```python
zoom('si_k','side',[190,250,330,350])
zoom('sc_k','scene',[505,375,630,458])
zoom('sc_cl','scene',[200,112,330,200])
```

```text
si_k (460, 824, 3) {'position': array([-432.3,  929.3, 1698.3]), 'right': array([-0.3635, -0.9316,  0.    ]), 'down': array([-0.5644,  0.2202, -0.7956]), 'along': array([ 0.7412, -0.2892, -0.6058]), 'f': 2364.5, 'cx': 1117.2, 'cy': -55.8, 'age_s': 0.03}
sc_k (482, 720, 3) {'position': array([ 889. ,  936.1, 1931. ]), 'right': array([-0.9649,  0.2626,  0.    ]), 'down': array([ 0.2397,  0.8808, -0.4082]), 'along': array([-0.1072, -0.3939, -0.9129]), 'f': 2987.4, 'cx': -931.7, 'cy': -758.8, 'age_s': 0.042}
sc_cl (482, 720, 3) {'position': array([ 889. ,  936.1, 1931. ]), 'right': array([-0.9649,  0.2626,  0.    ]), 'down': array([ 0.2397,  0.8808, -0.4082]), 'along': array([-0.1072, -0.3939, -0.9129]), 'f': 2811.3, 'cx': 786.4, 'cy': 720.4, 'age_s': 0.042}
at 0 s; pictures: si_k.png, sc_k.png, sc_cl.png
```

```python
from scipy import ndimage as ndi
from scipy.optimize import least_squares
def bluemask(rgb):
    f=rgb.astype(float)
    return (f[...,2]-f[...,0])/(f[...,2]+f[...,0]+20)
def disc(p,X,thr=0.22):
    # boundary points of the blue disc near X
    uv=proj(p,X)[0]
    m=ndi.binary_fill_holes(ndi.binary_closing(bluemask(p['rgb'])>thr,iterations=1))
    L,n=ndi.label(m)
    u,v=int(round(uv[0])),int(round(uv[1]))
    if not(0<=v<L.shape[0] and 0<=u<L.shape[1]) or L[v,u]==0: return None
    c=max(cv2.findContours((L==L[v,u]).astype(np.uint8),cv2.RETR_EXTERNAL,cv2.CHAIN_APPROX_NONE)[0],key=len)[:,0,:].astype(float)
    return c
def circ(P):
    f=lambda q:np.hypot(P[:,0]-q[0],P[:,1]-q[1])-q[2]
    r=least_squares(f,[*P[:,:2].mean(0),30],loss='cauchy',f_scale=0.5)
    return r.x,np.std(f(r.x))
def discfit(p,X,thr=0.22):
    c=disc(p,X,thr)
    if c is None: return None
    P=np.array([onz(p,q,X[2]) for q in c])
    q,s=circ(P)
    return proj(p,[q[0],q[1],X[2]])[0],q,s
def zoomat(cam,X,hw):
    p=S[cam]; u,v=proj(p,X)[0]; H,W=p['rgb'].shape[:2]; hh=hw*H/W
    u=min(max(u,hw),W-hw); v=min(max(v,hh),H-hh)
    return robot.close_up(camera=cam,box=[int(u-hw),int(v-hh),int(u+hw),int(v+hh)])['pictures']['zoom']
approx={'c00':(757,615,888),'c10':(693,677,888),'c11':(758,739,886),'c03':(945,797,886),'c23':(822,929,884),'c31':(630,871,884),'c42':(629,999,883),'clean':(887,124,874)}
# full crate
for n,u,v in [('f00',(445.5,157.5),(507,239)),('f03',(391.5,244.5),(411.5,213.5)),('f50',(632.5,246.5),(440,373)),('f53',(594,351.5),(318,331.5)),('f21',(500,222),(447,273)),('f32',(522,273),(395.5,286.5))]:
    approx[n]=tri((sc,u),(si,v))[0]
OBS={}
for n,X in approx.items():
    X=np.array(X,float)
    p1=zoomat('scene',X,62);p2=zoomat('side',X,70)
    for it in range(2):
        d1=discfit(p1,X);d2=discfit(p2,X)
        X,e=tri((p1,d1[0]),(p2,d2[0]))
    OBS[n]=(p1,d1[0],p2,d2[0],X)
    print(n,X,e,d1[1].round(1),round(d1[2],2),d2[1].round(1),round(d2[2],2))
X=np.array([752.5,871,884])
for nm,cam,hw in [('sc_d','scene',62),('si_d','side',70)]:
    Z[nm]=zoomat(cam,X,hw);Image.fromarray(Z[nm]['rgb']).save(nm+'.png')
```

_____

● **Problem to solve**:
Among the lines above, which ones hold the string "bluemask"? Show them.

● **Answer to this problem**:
def bluemask(rgb):
    m=ndi.binary_fill_holes(ndi.binary_closing(bluemask(p['rgb'])>thr,iterations=1))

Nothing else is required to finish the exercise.